Сесар Вальехо. Поэмы в прозе

Leer en original

Здравый смысл

– Есть, мама, такое место в мире, которое называется Париж. Огромное и далекое, и еще раз огромное.

Мама поправляет мне воротничок пальто – не потому что идет снег, а чтобы снег пошел.

Жена моего отца полюбила меня, спиной простившись с моим рождением и грудью встречая мою смерть. Значит я дважды ее любимый – за прощание и за встречу. Возвращаясь, я ее завершаю. Поэтому так жадно смотрит она на меня, верная мне, врасплох передо мной, , и так случилось, что все труды завершены и все договоры заключены.

Я ее крестник, я же ее исповедник.

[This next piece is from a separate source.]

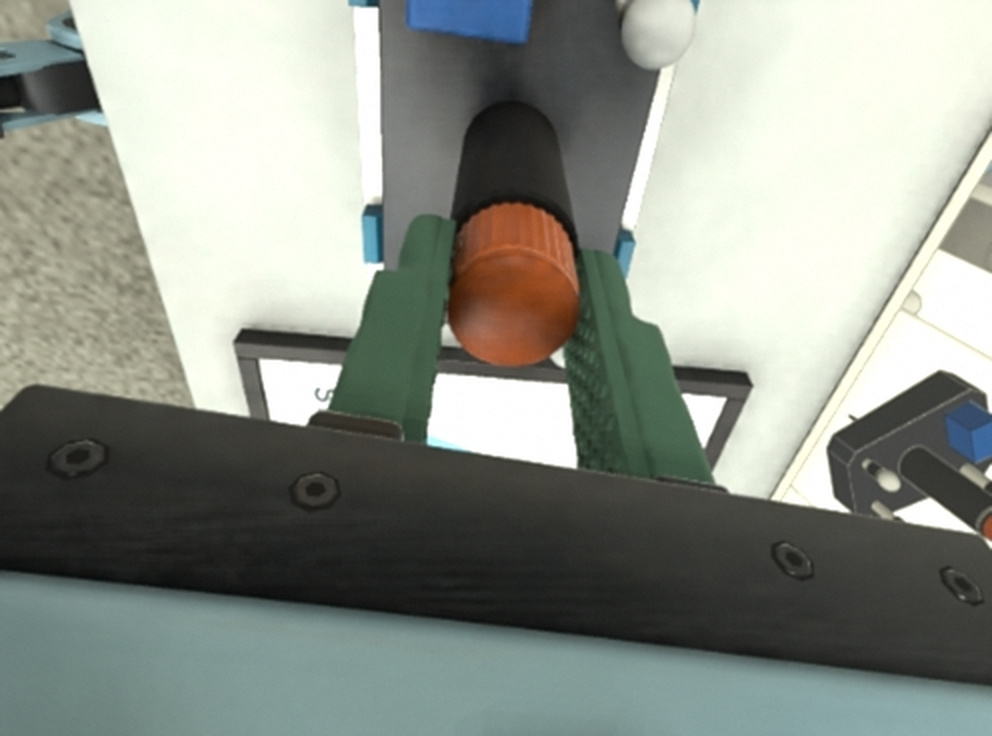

Как же мои братья оказались не в чести? Виктор, к примеру, который так постарел, что люди говорят, когда видят их вместе: Вылитые брат и сестра! Это потому, что я странствовал больше! Это потому, что я больше жил!

Мать пытается согласовать то первое красочное письмо с тем, что я рассказываю по возвращении. Перед всей моей вспять повернутой жизнью, припоминая, как я странствовал в течении двух сердец по ее животу, она краснеет и застывает смертельно бледная, а я в сговоре двух душ говорю: «Той ночью я был счастлив». Но снова она грустнеет, и как тут не погрустнеть:

– Как же ты постарел, сынок!

И скатывается в слезы по желтизне, потому что нашла меня постаревшим, на лезвии меча, в устье лица. Она оплакивает и жалеет меня. Ну зачем ей моя молодость, если я всегда буду ее сыном? Почему так страдают матери, обнаружив, что их дети постарели, ведь детям никогда за ними не угнаться? И зачем – ведь дети, чем старше, тем ближе к своим родителям? Мать плачет, потому что я состарился в своем времени и никогда не состарюсь в мамином!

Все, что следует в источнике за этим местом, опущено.